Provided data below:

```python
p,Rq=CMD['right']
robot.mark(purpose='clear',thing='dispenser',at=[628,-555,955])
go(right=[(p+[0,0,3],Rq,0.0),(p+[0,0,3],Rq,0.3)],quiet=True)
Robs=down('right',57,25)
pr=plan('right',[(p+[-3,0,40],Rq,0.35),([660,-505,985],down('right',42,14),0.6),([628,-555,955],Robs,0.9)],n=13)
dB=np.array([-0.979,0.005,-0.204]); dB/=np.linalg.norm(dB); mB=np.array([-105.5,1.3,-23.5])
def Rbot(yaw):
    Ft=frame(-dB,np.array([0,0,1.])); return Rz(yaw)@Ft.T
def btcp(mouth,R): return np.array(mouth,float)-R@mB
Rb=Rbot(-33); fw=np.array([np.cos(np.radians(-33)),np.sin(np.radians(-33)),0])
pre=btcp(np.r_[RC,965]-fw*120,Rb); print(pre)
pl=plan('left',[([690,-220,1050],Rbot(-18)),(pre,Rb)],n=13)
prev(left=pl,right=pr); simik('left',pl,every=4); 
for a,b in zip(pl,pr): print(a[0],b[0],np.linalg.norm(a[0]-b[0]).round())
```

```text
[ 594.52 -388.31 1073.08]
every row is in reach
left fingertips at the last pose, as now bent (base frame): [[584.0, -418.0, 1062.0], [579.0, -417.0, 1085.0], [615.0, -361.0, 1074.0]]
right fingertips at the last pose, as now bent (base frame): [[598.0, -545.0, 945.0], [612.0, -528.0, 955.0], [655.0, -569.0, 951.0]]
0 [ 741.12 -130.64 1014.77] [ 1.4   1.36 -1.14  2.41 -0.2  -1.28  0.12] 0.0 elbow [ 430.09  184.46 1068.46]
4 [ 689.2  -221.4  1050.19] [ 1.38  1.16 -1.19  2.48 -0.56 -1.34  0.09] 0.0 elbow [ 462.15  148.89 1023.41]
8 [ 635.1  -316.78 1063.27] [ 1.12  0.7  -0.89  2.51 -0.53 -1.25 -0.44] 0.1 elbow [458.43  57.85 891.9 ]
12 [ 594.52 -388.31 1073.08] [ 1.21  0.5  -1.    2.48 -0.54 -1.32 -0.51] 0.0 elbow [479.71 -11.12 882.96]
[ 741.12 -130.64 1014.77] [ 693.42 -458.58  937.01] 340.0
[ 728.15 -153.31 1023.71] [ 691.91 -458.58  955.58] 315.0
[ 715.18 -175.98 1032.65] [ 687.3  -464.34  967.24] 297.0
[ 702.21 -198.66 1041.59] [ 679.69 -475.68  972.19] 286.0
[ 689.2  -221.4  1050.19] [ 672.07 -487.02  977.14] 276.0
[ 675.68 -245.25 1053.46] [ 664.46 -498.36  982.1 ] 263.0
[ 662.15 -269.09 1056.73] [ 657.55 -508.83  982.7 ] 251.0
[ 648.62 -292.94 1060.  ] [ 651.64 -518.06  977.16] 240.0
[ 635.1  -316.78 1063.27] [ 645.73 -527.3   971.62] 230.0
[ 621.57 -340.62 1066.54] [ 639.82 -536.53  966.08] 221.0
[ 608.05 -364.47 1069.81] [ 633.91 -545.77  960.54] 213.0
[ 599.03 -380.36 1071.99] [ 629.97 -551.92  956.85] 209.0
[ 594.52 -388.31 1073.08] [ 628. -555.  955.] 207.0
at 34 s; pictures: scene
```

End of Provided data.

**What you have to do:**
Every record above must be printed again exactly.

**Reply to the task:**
```python
p,Rq=CMD['right']
robot.mark(purpose='clear',thing='dispenser',at=[628,-555,955])
go(right=[(p+[0,0,3],Rq,0.0),(p+[0,0,3],Rq,0.3)],quiet=True)
Robs=down('right',57,25)
pr=plan('right',[(p+[-3,0,40],Rq,0.35),([660,-505,985],down('right',42,14),0.6),([628,-555,955],Robs,0.9)],n=13)
dB=np.array([-0.979,0.005,-0.204]); dB/=np.linalg.norm(dB); mB=np.array([-105.5,1.3,-23.5])
def Rbot(yaw):
    Ft=frame(-dB,np.array([0,0,1.])); return Rz(yaw)@Ft.T
def btcp(mouth,R): return np.array(mouth,float)-R@mB
Rb=Rbot(-33); fw=np.array([np.cos(np.radians(-33)),np.sin(np.radians(-33)),0])
pre=btcp(np.r_[RC,965]-fw*120,Rb); print(pre)
pl=plan('left',[([690,-220,1050],Rbot(-18)),(pre,Rb)],n=13)
prev(left=pl,right=pr); simik('left',pl,every=4); 
for a,b in zip(pl,pr): print(a[0],b[0],np.linalg.norm(a[0]-b[0]).round())
```

```text
[ 594.52 -388.31 1073.08]
every row is in reach
left fingertips at the last pose, as now bent (base frame): [[584.0, -418.0, 1062.0], [579.0, -417.0, 1085.0], [615.0, -361.0, 1074.0]]
right fingertips at the last pose, as now bent (base frame): [[598.0, -545.0, 945.0], [612.0, -528.0, 955.0], [655.0, -569.0, 951.0]]
0 [ 741.12 -130.64 1014.77] [ 1.4   1.36 -1.14  2.41 -0.2  -1.28  0.12] 0.0 elbow [ 430.09  184.46 1068.46]
4 [ 689.2  -221.4  1050.19] [ 1.38  1.16 -1.19  2.48 -0.56 -1.34  0.09] 0.0 elbow [ 462.15  148.89 1023.41]
8 [ 635.1  -316.78 1063.27] [ 1.12  0.7  -0.89  2.51 -0.53 -1.25 -0.44] 0.1 elbow [458.43  57.85 891.9 ]
12 [ 594.52 -388.31 1073.08] [ 1.21  0.5  -1.    2.48 -0.54 -1.32 -0.51] 0.0 elbow [479.71 -11.12 882.96]
[ 741.12 -130.64 1014.77] [ 693.42 -458.58  937.01] 340.0
[ 728.15 -153.31 1023.71] [ 691.91 -458.58  955.58] 315.0
[ 715.18 -175.98 1032.65] [ 687.3  -464.34  967.24] 297.0
[ 702.21 -198.66 1041.59] [ 679.69 -475.68  972.19] 286.0
[ 689.2  -221.4  1050.19] [ 672.07 -487.02  977.14] 276.0
[ 675.68 -245.25 1053.46] [ 664.46 -498.36  982.1 ] 263.0
[ 662.15 -269.09 1056.73] [ 657.55 -508.83  982.7 ] 251.0
[ 648.62 -292.94 1060.  ] [ 651.64 -518.06  977.16] 240.0
[ 635.1  -316.78 1063.27] [ 645.73 -527.3   971.62] 230.0
[ 621.57 -340.62 1066.54] [ 639.82 -536.53  966.08] 221.0
[ 608.05 -364.47 1069.81] [ 633.91 -545.77  960.54] 213.0
[ 599.03 -380.36 1071.99] [ 629.97 -551.92  956.85] 209.0
[ 594.52 -388.31 1073.08] [ 628. -555.  955.] 207.0
at 34 s; pictures: scene
```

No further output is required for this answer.